Irene Maria Portela is currently an Assistant Professor in the School of Management at the Polytechnic Institute of Cavado and Ave, Portugal. She is graduated in Law, holds has a Master in Public Administration and holds a PhD in Law, in the field of Anti-Terrorism Law from Universy of Santiago de Compostela (Spain). She teaches subjects related with Constitutional Law to undergraduated and post-graduated studies. She regularly publishes in international peer-reviewed journals and participates on international scientific conferences. Her work appears in several papers published in journals, book chapters and conference proceedings.
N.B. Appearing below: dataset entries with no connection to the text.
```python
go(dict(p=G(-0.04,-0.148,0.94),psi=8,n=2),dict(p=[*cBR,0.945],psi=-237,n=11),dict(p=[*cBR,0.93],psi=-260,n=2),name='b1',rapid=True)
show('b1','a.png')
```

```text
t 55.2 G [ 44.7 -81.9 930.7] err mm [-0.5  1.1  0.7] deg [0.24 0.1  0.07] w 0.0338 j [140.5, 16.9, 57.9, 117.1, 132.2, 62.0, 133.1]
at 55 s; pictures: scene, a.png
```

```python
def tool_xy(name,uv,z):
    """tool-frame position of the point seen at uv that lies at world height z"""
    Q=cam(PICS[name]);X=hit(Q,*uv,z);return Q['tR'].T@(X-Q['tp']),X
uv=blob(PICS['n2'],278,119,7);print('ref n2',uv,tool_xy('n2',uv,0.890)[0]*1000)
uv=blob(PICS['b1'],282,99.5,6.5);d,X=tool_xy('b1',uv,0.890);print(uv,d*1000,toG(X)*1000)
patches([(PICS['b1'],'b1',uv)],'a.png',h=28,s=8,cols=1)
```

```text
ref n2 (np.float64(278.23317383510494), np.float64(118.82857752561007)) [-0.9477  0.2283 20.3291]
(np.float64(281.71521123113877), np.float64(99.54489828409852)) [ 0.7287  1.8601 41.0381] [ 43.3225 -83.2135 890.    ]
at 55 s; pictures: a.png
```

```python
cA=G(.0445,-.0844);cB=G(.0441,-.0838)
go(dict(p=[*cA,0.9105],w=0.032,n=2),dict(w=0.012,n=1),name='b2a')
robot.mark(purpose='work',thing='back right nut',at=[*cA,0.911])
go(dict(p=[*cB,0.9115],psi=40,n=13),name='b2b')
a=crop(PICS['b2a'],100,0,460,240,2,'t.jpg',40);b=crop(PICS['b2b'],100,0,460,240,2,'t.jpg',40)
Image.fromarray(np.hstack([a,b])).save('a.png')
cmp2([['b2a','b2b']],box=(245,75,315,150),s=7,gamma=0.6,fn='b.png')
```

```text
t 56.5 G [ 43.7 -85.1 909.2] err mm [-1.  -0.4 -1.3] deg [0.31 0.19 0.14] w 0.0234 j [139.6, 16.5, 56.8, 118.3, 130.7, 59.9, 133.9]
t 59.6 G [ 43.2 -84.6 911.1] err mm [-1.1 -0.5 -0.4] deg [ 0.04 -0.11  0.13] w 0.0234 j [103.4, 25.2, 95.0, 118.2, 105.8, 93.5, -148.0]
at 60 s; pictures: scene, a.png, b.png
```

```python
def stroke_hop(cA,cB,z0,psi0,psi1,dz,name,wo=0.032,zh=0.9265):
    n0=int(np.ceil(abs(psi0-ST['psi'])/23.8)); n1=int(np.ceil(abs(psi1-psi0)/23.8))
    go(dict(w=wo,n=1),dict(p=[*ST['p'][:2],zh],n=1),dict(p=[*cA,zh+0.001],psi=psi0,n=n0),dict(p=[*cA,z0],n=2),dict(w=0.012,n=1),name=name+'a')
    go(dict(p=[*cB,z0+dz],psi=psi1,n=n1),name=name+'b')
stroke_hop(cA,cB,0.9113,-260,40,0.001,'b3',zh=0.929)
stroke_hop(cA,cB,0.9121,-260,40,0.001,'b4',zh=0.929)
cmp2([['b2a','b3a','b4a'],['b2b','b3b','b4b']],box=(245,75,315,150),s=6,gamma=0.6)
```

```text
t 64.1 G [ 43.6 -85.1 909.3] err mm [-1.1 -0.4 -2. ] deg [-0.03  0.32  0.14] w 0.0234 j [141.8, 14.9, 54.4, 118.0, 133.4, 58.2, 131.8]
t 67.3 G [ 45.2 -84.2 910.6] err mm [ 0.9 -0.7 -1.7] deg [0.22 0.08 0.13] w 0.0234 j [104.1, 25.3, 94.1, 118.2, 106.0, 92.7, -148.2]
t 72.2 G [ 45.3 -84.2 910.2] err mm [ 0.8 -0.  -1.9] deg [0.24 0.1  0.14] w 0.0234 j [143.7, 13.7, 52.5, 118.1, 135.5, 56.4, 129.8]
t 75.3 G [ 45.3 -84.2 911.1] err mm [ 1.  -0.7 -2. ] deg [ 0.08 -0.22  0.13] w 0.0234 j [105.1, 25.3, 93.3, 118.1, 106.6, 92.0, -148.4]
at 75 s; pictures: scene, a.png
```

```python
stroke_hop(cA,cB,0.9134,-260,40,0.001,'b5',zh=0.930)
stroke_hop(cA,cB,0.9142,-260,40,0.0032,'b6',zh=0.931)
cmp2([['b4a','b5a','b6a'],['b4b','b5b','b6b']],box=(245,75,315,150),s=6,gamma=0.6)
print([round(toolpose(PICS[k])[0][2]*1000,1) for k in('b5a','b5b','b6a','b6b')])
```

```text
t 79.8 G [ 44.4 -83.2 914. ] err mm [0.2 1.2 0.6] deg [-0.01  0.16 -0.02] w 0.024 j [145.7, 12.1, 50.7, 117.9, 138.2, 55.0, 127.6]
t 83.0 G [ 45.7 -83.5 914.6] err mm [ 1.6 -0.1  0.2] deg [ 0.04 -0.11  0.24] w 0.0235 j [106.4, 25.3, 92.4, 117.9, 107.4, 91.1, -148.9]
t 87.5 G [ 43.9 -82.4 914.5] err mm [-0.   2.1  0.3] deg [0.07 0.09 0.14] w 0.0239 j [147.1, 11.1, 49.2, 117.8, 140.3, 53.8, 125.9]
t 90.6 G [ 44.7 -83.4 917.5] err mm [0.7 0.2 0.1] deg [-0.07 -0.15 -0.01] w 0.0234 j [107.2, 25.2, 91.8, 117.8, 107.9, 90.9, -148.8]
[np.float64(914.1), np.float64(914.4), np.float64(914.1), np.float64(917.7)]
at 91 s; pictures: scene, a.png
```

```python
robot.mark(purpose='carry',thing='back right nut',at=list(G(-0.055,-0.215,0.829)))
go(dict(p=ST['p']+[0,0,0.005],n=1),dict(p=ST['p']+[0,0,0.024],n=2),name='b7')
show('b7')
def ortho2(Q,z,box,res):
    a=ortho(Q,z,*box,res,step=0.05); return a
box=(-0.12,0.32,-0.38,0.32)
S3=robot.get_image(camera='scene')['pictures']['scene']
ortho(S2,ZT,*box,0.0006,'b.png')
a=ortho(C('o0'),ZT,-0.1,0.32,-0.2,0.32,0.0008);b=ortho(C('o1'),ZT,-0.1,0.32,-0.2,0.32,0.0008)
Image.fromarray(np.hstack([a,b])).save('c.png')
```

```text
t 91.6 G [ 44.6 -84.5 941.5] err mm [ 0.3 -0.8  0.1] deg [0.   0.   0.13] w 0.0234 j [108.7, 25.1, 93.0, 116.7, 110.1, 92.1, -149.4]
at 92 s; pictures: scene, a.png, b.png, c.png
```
Maria Manuela Cruz-Cunha is currently an Associate Professor in the School of Technology at the Polytechnic Institute of Cavado and Ave, Portugal. She holds a Dipl. Eng. in the field of Systems and Informatics Engineering, an M.Sci. in the field of Computer Integrated Manufacturing and a Dr.Sci in the field of Production Systems Engineering. She teaches subjects related with Information Systems, Information Technologies and Organizational Models to undergraduate and post-graduate studies. She supervises several PhD projects in the domain of Virtual Enterprises and Information Systems and Technologies. She regularly publishes in international peer-reviewed journals and participates on international scientific conferences. She serves as a member of Editorial Board and Associate Editor for several International Journals and for several Scientific Committees of International Conferences. She has authored and edited several books and her work appears in more than 100 papers published in journals, book chapters and conference proceedings. She is the co-founder and co-chair of several international conferences: CENTERIS – Conference on ENTERprise Information Systems, ViNOrg - International Conference on Virtual and Networked Organizations: Emergent Technologies and Tools and SeGAH – IEEE International Conference on Serious Games and Applications for Health.